Плохие вещи случаются только с плохими девочками. Хорошие этого не заслуживают.
По мнению Пэнси, всё это было полной хуйнёй. Гермиона была хорошей девочкой. Очень-очень хорошей девочкой — отлично училась, дружила с хорошими ребятами и пила исключительно теплый какао, не прогуливала уроки, не опаздывала и не занималась всякими мерзкими непотребствами. Вот только это её тоже не спасло.

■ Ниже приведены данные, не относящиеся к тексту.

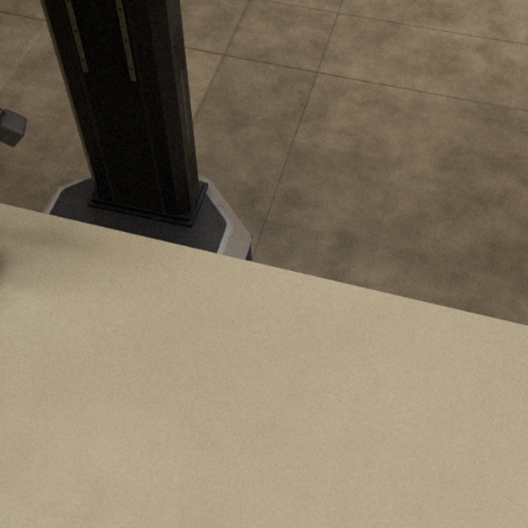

Она себя просто ломала. Раз за разом, каждый день находилась в сплошном замкнутом круге из боли, алкоголя и криков до содранного горла, умирала каждую ночь, а пару раз едва не захлебнулась собственной рвотой, потому что совсем перестала считать дозы алкоголя и экстази. Таблетки и вино мешались в одном стакане, а Пэнси пила их залпом, как утреннее лекарство. После пары таблеток ей немножко легчало, и утро уже не казалось таким дрянным и мерзким. И даже умирать не хотелось. Хотелось петь, танцевать и липнуть поближе к Грейнджер, ощущать теплый бок рядом и помогать ей расчесывать волосы. Вот только рядом её не было.
Пэнси не была влюблена в Грейнджер. Она просто заводилась от одного лишь прикосновения и была готова часами слушать её болтовню, красила ей ногти и постоянно лезла целоваться, потому что ей этого хотелось. Грейнджер была хорошей девочкой, идеальной, доброй, ласковой. Самой лучшей во всем мире.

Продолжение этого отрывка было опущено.